For more on the founders’ ideas about human nature, see “Darwin’s Truth, Jefferson’s Vision.”

Note: By invitation, I’ve started a blog on the Psychology Today website , and my latest post can be read there or here, although different (and likely more numerous) comments will be  posted there.


  1. Jana Muschinski says:

    While reading this I couldn’t help but think of Konrad Lorenz and Erich Fromm’s contrasting views regarding human nature and aggression, and how it plays into the causes of war. I read On Aggression before reading excerpts from Fromm’s work, so the concept of humans being “hyperaggressive” was completely new to me. I’d never considered that the level of aggression that people display, especially through war, is so much higher than that shown naturally by all other animals. Sadistic behavior, for example, isn’t seen in any animals other than humans. Is this because humans are “by nature” (so to say) sadistic, or simply because they have the capability to be sadistic because of their higher cognitive abilities. I would of course say the second.

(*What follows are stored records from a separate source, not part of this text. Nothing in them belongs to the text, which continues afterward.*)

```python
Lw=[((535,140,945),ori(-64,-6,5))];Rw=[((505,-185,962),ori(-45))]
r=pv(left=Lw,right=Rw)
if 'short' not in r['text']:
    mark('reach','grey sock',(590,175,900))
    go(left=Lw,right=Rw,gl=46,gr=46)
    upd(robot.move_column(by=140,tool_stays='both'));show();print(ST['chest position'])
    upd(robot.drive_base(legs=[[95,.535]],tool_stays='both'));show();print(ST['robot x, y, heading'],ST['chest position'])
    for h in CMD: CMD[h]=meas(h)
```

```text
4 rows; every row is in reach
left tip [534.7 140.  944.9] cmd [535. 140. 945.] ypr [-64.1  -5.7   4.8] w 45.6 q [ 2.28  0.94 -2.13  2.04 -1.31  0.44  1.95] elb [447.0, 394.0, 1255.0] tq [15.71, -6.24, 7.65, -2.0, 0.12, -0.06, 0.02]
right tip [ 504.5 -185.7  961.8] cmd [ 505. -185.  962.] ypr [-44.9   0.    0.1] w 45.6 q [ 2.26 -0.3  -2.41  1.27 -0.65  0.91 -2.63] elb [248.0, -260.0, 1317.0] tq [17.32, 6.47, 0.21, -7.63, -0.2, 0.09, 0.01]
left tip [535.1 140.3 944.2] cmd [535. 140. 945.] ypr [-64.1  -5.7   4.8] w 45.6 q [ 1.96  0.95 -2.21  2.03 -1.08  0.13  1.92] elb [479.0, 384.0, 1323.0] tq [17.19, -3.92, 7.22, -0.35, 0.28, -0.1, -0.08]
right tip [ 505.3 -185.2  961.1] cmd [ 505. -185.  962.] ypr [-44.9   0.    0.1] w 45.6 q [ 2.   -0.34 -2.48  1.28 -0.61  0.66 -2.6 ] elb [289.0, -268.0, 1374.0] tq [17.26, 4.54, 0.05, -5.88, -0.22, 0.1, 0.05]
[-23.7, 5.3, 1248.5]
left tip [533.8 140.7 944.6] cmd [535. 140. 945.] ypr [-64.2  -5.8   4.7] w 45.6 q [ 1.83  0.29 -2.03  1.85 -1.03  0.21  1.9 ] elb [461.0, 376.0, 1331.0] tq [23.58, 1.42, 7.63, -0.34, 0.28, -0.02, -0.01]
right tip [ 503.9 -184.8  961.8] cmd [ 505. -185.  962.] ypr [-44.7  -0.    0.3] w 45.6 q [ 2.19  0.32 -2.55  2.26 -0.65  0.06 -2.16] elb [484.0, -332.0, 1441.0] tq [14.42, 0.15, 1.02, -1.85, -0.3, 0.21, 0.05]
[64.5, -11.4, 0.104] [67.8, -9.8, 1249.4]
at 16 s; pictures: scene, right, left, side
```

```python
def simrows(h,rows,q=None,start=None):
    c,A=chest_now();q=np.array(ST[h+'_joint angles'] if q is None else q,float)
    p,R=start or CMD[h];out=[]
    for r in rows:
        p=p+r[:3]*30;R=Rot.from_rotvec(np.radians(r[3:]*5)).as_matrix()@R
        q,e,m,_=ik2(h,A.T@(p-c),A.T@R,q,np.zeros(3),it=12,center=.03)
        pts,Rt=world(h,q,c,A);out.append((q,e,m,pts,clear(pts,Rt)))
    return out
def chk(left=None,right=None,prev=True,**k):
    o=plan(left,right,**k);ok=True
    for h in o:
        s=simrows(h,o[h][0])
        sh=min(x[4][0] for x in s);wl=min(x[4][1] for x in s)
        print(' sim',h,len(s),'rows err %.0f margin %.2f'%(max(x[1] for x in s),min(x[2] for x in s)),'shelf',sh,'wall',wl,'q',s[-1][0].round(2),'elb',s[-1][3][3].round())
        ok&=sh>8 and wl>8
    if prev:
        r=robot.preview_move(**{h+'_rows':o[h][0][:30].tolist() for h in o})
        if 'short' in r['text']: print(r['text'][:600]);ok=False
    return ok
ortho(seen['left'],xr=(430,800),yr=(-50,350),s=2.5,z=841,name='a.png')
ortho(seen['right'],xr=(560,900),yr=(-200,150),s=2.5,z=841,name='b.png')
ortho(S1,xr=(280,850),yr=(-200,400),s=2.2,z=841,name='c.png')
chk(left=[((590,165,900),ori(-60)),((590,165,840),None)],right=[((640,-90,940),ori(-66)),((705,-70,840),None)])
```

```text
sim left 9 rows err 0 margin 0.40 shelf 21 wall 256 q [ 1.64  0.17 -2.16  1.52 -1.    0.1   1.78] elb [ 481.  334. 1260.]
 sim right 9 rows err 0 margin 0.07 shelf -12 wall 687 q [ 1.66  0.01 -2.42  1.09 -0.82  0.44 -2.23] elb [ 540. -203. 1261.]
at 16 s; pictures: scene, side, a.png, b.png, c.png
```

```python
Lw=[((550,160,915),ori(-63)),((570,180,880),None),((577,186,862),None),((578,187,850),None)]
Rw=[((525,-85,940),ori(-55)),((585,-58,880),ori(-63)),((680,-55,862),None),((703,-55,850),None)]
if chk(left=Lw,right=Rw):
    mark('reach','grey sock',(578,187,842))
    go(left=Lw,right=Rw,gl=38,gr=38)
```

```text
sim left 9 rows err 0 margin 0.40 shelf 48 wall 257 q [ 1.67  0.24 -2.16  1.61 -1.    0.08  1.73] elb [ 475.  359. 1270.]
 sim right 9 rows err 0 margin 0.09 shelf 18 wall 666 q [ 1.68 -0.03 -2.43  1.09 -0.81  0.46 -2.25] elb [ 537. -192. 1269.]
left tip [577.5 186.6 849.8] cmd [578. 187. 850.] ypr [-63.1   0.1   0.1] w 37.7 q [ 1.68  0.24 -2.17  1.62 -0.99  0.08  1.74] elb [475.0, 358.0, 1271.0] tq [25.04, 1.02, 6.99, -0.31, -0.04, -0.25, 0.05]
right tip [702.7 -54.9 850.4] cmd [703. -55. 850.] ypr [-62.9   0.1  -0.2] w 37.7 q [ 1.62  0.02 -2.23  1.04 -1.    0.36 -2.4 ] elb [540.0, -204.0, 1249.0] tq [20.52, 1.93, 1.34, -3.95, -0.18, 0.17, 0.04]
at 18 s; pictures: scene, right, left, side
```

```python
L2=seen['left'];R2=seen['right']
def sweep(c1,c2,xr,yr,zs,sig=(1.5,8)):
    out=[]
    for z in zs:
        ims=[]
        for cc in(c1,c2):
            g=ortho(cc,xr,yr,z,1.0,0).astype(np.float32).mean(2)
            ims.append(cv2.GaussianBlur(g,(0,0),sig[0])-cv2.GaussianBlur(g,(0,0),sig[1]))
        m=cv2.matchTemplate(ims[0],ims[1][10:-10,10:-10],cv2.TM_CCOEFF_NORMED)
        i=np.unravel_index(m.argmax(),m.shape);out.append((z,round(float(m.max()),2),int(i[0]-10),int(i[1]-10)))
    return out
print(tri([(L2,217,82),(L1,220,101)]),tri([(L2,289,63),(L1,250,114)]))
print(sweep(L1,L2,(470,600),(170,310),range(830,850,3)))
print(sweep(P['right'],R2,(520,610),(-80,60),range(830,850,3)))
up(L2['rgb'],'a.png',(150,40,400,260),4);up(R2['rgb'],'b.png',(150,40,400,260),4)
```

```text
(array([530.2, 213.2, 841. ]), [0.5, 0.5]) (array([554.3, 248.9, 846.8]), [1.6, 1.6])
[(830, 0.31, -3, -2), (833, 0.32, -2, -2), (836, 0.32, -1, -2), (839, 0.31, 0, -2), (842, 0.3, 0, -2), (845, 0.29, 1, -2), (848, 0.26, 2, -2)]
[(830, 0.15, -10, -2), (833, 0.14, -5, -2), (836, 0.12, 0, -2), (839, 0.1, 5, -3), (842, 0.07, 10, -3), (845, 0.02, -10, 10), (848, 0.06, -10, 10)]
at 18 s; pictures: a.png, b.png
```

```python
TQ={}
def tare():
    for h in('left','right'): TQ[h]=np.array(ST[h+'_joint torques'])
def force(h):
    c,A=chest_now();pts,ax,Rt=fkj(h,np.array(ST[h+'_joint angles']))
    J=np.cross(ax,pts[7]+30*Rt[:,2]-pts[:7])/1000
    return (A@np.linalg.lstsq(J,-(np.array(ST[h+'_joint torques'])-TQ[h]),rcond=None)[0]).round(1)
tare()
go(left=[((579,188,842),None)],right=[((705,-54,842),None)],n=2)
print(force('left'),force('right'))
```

    I found what you mentioned about Winston Churchill’s view on human nature in the second to last paragraph interesting: “Human nature has a dark side but also a spirit that can mount to the sublime.” This reminded me of Pico’s Oration on the Dignity of Man, and how he said that man had the capability to “ascend the chain of being,” to mount to incredible things, but at the same time how man could stay near the bottom of the chain. I realize that since Pico is from the Renaissance, his philosophy might not be quite so applicable in today’s world, but I think that how high humanity climbs on this “chain of being” depends on the way we learn to mediate conflicts, and thus relates back to war vs. peace.


  2. Mel Konner says:

    Dear Jana,

    Thank you for this very thoughtful comment. I too believe in the highest aspirations for human beings, but they are very difficult to attain. I think that we slowly “ascend the chain of being” over time, but in fits and starts, interrupted by backsliding. The twentieth century was a pretty monstrous example of the latter, and we have to hope that this century is better.

    I would caution you, though, about Lorenz’s position in On Aggression. He erroneously believed that lethal aggression was rare in non-human animals, but in fact it is present in all species that have been observed long enough in the wild. Chimpanzees are a particularly violent species, and I have to say that some of their group attacks on individuals seem sadistic to me. Bonobos on the other hand, equally related to us, are much less violent. Which are we more alike? We don’t yet know, but I think we must be alert for the worst in our nature and vigilant for signs of impending terrorism, torture, war, and genocide.